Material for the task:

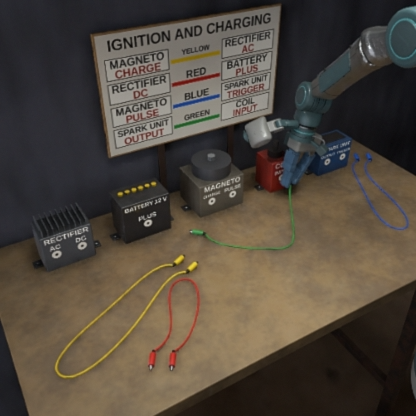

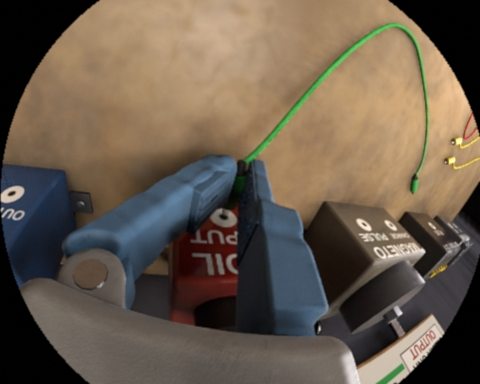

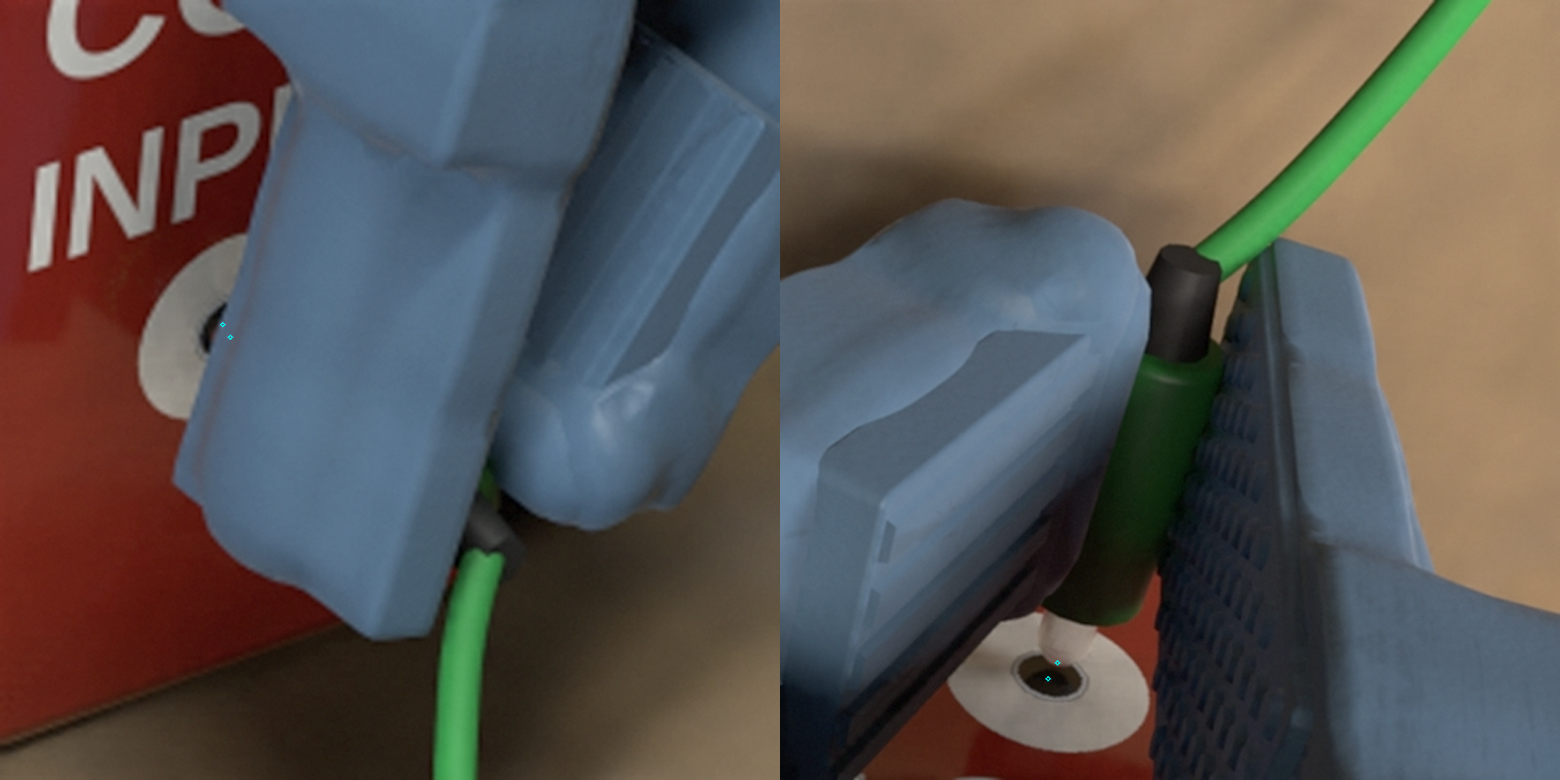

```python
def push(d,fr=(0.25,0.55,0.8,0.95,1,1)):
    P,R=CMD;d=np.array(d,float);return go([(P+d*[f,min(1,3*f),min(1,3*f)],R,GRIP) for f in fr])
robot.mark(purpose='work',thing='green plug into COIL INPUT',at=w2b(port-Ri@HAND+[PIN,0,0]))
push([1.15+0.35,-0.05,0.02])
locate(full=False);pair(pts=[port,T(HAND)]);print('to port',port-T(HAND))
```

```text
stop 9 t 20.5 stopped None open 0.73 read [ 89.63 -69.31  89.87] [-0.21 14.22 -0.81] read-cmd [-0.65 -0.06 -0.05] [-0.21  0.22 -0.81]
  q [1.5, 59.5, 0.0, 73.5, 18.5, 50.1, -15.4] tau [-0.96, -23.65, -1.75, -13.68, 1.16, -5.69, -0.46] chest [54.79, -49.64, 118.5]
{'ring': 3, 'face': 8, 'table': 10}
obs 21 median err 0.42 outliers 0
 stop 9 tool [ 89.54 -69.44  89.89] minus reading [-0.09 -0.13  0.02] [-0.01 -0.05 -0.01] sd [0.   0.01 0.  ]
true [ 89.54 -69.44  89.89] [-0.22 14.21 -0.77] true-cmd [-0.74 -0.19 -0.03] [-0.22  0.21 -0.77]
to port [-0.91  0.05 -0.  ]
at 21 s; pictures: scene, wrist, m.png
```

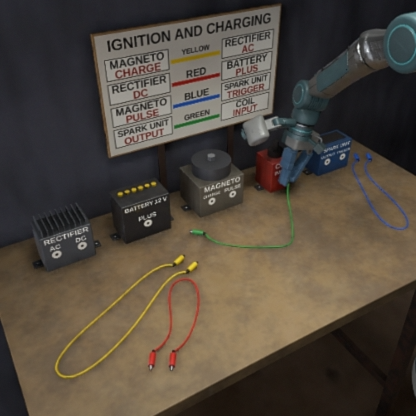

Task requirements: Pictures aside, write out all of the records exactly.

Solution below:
```python
def push(d,fr=(0.25,0.55,0.8,0.95,1,1)):
    P,R=CMD;d=np.array(d,float);return go([(P+d*[f,min(1,3*f),min(1,3*f)],R,GRIP) for f in fr])
robot.mark(purpose='work',thing='green plug into COIL INPUT',at=w2b(port-Ri@HAND+[PIN,0,0]))
push([1.15+0.35,-0.05,0.02])
locate(full=False);pair(pts=[port,T(HAND)]);print('to port',port-T(HAND))
```

```text
stop 9 t 20.5 stopped None open 0.73 read [ 89.63 -69.31  89.87] [-0.21 14.22 -0.81] read-cmd [-0.65 -0.06 -0.05] [-0.21  0.22 -0.81]
  q [1.5, 59.5, 0.0, 73.5, 18.5, 50.1, -15.4] tau [-0.96, -23.65, -1.75, -13.68, 1.16, -5.69, -0.46] chest [54.79, -49.64, 118.5]
{'ring': 3, 'face': 8, 'table': 10}
obs 21 median err 0.42 outliers 0
 stop 9 tool [ 89.54 -69.44  89.89] minus reading [-0.09 -0.13  0.02] [-0.01 -0.05 -0.01] sd [0.   0.01 0.  ]
true [ 89.54 -69.44  89.89] [-0.22 14.21 -0.77] true-cmd [-0.74 -0.19 -0.03] [-0.22  0.21 -0.77]
to port [-0.91  0.05 -0.  ]
at 21 s; pictures: scene, wrist, m.png
```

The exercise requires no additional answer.